# Flux2Transformer2DModel

A Transformer model for image-like data from [Flux2](https://hf.co/black-forest-labs/FLUX.2-dev).

## Flux2Transformer2DModel[[diffusers.Flux2Transformer2DModel]]

- **patch_size** (`int`, defaults to `1`) --
  Patch size to turn the input data into small patches.
- **in_channels** (`int`, defaults to `128`) --
  The number of channels in the input.
- **out_channels** (`int`, *optional*, defaults to `None`) --
  The number of channels in the output. If not specified, it defaults to `in_channels`.
- **num_layers** (`int`, defaults to `8`) --
  The number of layers of dual stream DiT blocks to use.
- **num_single_layers** (`int`, defaults to `48`) --
  The number of layers of single stream DiT blocks to use.
- **attention_head_dim** (`int`, defaults to `128`) --
  The number of dimensions to use for each attention head.
- **num_attention_heads** (`int`, defaults to `48`) --
  The number of attention heads to use.
- **joint_attention_dim** (`int`, defaults to `15360`) --
  The number of dimensions to use for the joint attention (embedding/channel dimension of
  `encoder_hidden_states`).
- **pooled_projection_dim** (`int`, defaults to `768`) --
  The number of dimensions to use for the pooled projection.
- **guidance_embeds** (`bool`, defaults to `True`) --
  Whether to use guidance embeddings for guidance-distilled variant of the model.
- **axes_dims_rope** (`tuple[int]`, defaults to `(32, 32, 32, 32)`) --
  The dimensions to use for the rotary positional embeddings.

The Transformer model introduced in Flux 2.

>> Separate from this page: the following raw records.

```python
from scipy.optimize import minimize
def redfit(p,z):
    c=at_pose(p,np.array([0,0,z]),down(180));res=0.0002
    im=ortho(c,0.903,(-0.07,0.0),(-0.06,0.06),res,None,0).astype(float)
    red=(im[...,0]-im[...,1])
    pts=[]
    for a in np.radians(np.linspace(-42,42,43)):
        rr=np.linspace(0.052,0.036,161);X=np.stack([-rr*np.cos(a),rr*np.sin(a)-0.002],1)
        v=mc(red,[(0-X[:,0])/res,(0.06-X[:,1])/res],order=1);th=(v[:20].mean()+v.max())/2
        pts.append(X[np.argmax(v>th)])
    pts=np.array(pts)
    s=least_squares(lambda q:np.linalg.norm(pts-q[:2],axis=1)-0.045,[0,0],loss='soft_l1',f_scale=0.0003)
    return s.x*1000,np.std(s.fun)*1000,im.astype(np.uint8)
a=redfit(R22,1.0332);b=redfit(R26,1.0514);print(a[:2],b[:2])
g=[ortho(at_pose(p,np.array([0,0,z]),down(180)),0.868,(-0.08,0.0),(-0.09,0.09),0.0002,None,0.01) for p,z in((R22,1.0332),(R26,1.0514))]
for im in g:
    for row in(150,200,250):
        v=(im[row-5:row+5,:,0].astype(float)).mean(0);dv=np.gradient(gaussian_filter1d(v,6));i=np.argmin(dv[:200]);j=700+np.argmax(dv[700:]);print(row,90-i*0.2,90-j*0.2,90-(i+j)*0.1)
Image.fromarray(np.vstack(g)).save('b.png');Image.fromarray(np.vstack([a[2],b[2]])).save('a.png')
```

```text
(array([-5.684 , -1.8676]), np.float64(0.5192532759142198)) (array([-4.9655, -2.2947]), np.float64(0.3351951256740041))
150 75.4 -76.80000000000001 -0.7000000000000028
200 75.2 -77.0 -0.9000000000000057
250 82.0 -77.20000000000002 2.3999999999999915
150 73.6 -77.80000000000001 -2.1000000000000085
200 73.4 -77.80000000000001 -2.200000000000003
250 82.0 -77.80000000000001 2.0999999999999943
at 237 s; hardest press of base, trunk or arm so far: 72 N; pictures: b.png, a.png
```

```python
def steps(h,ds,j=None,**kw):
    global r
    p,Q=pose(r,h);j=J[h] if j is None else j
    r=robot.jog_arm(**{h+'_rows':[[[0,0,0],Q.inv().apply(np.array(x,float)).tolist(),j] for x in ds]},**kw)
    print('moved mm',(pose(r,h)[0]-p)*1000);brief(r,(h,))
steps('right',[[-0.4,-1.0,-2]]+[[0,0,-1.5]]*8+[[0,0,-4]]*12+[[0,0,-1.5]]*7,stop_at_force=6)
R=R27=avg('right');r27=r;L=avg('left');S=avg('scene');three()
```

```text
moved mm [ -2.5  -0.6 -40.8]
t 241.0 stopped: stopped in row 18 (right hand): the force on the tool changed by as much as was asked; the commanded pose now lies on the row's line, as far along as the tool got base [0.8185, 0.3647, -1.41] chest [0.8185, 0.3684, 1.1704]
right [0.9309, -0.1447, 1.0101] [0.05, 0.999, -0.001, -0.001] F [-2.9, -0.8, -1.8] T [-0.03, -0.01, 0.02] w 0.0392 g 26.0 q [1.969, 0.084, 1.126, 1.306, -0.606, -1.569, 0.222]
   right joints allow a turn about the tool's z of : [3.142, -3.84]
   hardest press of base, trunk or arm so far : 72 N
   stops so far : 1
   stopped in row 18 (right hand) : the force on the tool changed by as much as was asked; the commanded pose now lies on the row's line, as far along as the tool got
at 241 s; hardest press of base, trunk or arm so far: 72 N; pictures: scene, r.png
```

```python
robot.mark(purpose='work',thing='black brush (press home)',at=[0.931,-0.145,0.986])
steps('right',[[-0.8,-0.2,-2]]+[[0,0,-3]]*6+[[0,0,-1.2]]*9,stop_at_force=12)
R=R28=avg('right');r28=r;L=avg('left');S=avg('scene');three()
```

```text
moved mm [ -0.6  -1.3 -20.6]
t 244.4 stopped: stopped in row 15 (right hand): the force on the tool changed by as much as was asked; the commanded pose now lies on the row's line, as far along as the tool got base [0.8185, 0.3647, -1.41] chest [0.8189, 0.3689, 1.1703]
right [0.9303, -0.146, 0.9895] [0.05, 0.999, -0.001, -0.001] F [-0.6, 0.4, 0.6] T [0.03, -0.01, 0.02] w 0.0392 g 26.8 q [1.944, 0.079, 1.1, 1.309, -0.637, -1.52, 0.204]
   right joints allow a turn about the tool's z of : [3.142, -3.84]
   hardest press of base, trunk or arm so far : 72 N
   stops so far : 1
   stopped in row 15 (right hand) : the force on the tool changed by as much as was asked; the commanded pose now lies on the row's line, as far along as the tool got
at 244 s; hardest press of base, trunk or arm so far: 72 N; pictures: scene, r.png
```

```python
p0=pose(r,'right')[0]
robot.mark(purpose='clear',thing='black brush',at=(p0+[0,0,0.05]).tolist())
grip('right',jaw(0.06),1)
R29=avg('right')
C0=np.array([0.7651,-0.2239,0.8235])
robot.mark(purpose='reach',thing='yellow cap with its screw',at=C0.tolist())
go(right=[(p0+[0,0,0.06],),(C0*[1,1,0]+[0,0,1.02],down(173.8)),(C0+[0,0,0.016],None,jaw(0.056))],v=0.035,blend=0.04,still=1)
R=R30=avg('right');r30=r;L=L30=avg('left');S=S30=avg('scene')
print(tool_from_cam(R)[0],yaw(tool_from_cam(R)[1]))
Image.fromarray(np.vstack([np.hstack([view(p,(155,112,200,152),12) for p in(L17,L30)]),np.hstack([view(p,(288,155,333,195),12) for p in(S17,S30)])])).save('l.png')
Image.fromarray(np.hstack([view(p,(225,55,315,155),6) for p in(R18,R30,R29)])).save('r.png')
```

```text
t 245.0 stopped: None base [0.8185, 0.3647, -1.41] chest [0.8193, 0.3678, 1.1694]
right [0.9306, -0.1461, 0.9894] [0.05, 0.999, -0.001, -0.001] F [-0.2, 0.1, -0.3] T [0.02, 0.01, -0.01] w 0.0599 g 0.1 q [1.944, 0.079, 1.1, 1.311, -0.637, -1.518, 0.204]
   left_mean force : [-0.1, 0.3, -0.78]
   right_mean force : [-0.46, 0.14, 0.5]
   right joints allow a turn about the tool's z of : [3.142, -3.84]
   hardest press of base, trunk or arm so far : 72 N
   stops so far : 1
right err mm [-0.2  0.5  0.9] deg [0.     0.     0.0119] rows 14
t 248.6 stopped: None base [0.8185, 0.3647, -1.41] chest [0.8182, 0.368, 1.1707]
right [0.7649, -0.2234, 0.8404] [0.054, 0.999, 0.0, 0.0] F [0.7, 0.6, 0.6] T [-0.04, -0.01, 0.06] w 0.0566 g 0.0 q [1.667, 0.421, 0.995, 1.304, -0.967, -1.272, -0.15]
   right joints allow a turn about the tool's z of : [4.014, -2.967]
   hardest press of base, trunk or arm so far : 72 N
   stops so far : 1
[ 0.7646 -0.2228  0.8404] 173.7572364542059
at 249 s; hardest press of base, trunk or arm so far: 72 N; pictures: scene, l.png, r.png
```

Reference: https://blackforestlabs.ai/announcing-black-forest-labs/

- **hidden_states** (`torch.Tensor` of shape `(batch_size, image_sequence_length, in_channels)`) --
  Input `hidden_states`.
- **encoder_hidden_states** (`torch.Tensor` of shape `(batch_size, text_sequence_length, joint_attention_dim)`) --
  Conditional embeddings (embeddings computed from the input conditions such as prompts) to use.
- **timestep** (`torch.LongTensor`) --
  Used to indicate denoising step.
- **img_ids** (`torch.Tensor`) --
  Image position ids used to compute the rotary positional embeddings.
- **txt_ids** (`torch.Tensor`) --
  Text position ids used to compute the rotary positional embeddings.
- **guidance** (`torch.Tensor`, *optional*) --
  Guidance scale embedding used for guidance-distilled variants of the model.
- **joint_attention_kwargs** (`dict`, *optional*) --
  A kwargs dictionary that if specified is passed along to the `AttentionProcessor` as defined under
  `self.processor` in
  [diffusers.models.attention_processor](https://github.com/huggingface/diffusers/blob/main/src/diffusers/models/attention_processor.py).
- **return_dict** (`bool`, *optional*, defaults to `True`) --
  Whether or not to return a `~models.transformer_2d.Transformer2DModelOutput` instead of a plain
  tuple.
- **kv_cache** (`Flux2KVCache`, *optional*) --
  KV cache for reference image tokens. When `kv_cache_mode` is "extract", a new cache is created and
  returned. When "cached", the provided cache is used to inject ref K/V during attention.
- **kv_cache_mode** (`str`, *optional*) --
  One of "extract" (first step with ref tokens) or "cached" (subsequent steps using cached ref K/V). When
  `None`, standard forward pass without KV caching.
- **num_ref_tokens** (`int`, defaults to `0`) --
  Number of reference image tokens prepended to `hidden_states` (only used when
  `kv_cache_mode="extract"`).
- **ref_fixed_timestep** (`float`, defaults to `0.0`) --
  Fixed timestep for reference token modulation (only used when `kv_cache_mode="extract"`).If `return_dict` is True, an `~models.transformer_2d.Transformer2DModelOutput` is returned, otherwise a
`tuple` where the first element is the sample tensor. When `kv_cache_mode="extract"`, also returns the
populated `Flux2KVCache`.

The [Flux2Transformer2DModel](/docs/diffusers/main/en/api/models/flux2_transformer#diffusers.Flux2Transformer2DModel) forward method.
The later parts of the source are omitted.